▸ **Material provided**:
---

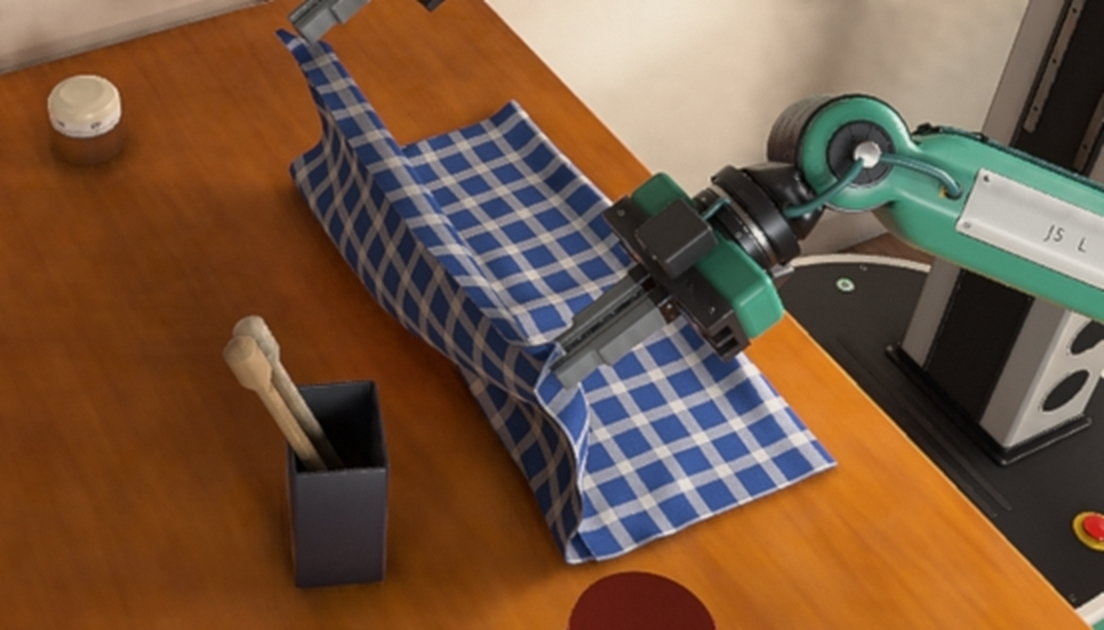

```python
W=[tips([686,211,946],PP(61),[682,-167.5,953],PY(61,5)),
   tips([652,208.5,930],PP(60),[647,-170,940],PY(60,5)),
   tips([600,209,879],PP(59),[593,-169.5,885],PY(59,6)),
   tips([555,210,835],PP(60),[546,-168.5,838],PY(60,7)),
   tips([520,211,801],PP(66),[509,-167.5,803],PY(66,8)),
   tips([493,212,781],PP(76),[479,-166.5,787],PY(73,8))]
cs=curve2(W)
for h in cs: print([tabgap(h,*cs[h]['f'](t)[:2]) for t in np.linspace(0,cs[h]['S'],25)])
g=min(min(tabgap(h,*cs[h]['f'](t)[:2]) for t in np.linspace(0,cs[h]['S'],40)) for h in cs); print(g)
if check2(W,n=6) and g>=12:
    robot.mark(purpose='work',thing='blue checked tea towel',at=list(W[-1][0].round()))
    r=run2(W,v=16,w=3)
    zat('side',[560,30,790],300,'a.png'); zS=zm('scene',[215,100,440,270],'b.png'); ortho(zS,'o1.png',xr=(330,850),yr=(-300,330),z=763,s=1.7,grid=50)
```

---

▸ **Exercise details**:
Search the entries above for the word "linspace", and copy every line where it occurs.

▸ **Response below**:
for h in cs: print([tabgap(h,*cs[h]['f'](t)[:2]) for t in np.linspace(0,cs[h]['S'],25)])
g=min(min(tabgap(h,*cs[h]['f'](t)[:2]) for t in np.linspace(0,cs[h]['S'],40)) for h in cs); print(g)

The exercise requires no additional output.